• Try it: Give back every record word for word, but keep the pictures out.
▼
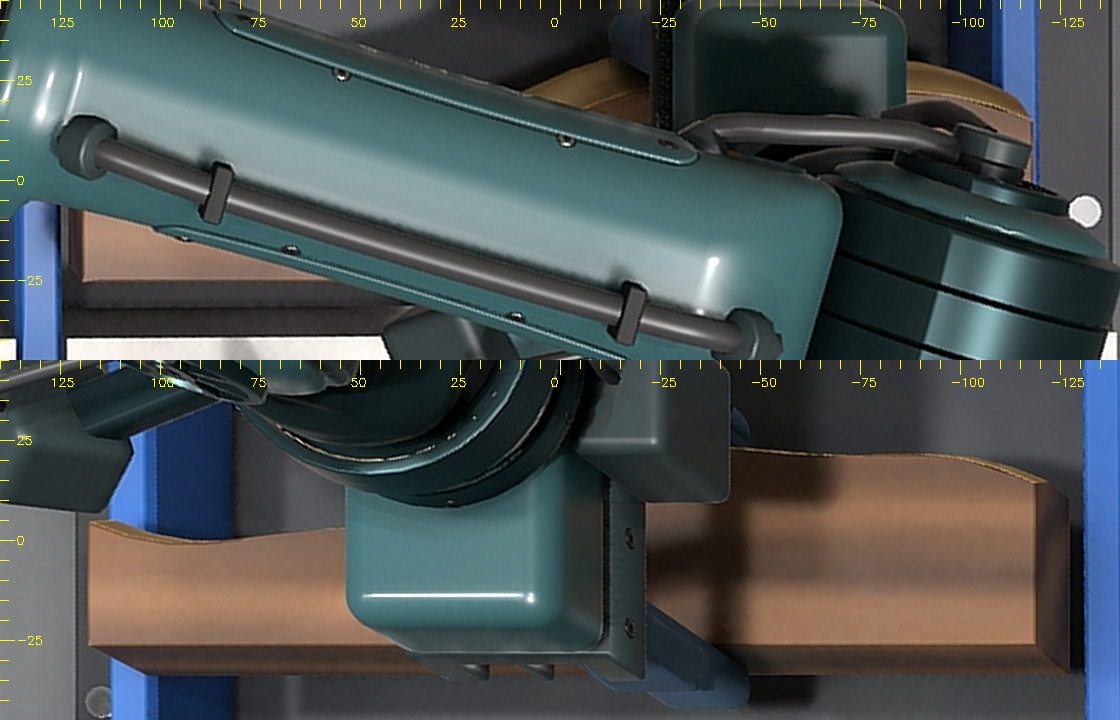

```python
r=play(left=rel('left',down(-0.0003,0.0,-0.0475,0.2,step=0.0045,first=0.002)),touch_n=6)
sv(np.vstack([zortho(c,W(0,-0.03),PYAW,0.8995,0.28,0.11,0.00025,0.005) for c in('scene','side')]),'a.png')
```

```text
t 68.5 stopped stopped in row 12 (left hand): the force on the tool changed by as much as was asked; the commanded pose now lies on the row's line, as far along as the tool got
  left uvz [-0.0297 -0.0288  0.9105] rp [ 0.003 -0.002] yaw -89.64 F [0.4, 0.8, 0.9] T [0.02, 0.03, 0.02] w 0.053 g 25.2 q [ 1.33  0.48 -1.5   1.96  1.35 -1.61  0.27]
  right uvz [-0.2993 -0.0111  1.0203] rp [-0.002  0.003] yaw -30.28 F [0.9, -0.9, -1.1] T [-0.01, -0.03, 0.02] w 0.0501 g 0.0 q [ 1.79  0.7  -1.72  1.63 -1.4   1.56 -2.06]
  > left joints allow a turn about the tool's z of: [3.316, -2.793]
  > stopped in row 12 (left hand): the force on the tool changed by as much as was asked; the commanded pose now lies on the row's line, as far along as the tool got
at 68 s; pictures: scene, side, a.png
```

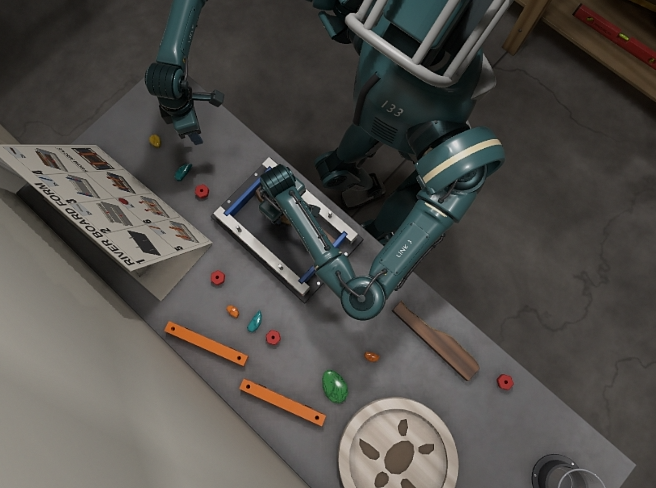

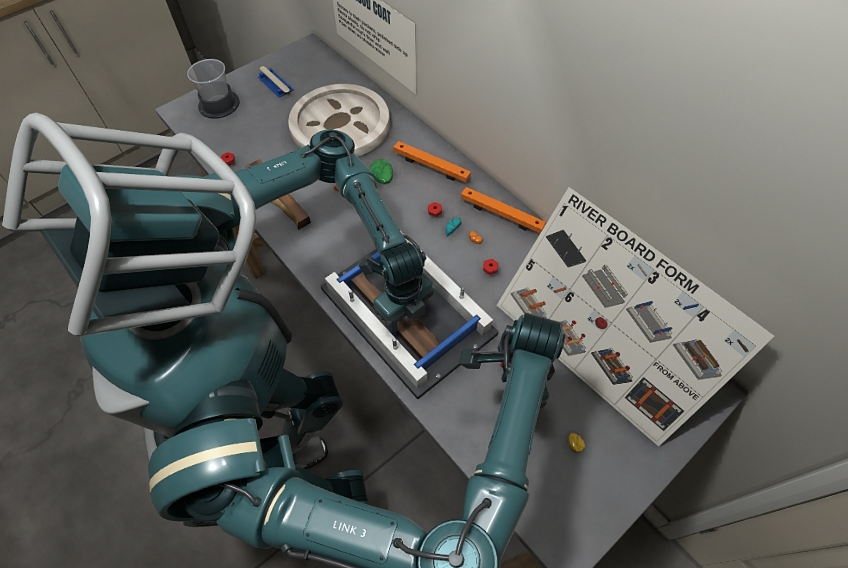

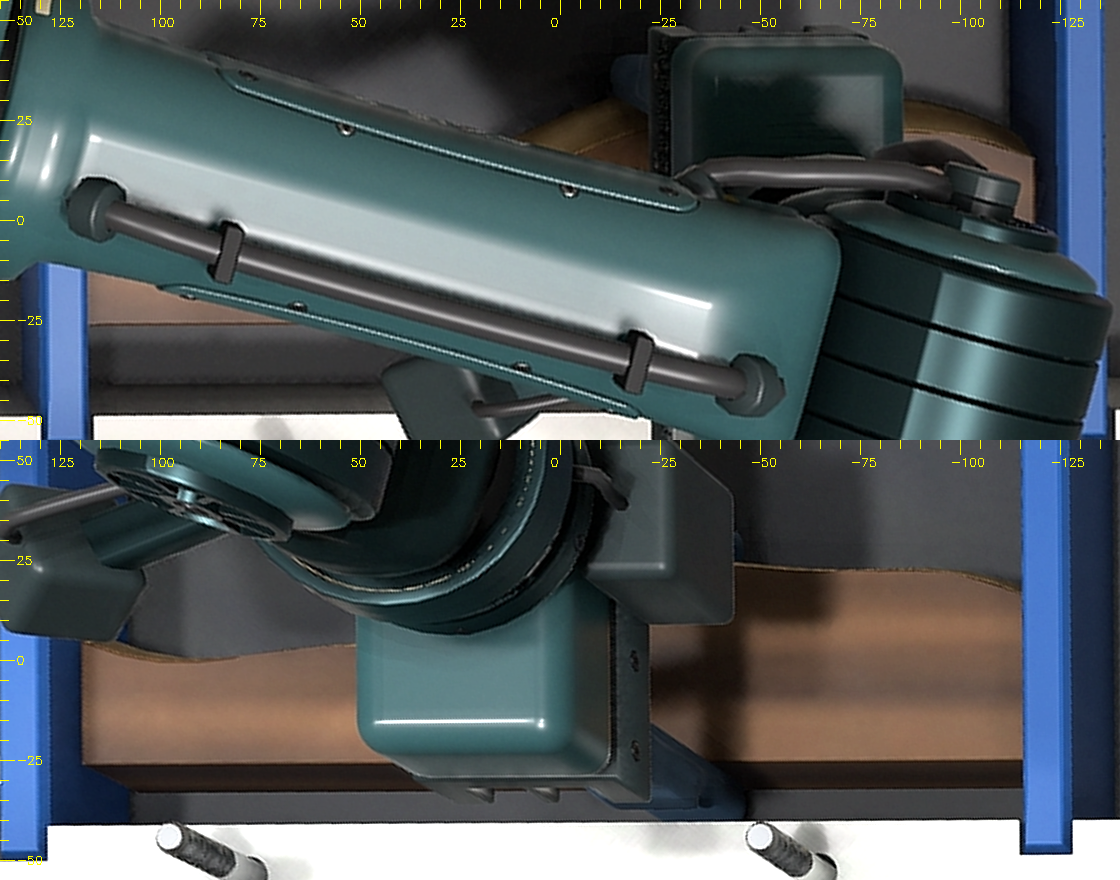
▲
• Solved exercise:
```python
r=play(left=rel('left',down(-0.0003,0.0,-0.0475,0.2,step=0.0045,first=0.002)),touch_n=6)
sv(np.vstack([zortho(c,W(0,-0.03),PYAW,0.8995,0.28,0.11,0.00025,0.005) for c in('scene','side')]),'a.png')
```

```text
t 68.5 stopped stopped in row 12 (left hand): the force on the tool changed by as much as was asked; the commanded pose now lies on the row's line, as far along as the tool got
  left uvz [-0.0297 -0.0288  0.9105] rp [ 0.003 -0.002] yaw -89.64 F [0.4, 0.8, 0.9] T [0.02, 0.03, 0.02] w 0.053 g 25.2 q [ 1.33  0.48 -1.5   1.96  1.35 -1.61  0.27]
  right uvz [-0.2993 -0.0111  1.0203] rp [-0.002  0.003] yaw -30.28 F [0.9, -0.9, -1.1] T [-0.01, -0.03, 0.02] w 0.0501 g 0.0 q [ 1.79  0.7  -1.72  1.63 -1.4   1.56 -2.06]
  > left joints allow a turn about the tool's z of: [3.316, -2.793]
  > stopped in row 12 (left hand): the force on the tool changed by as much as was asked; the commanded pose now lies on the row's line, as far along as the tool got
at 68 s; pictures: scene, side, a.png
```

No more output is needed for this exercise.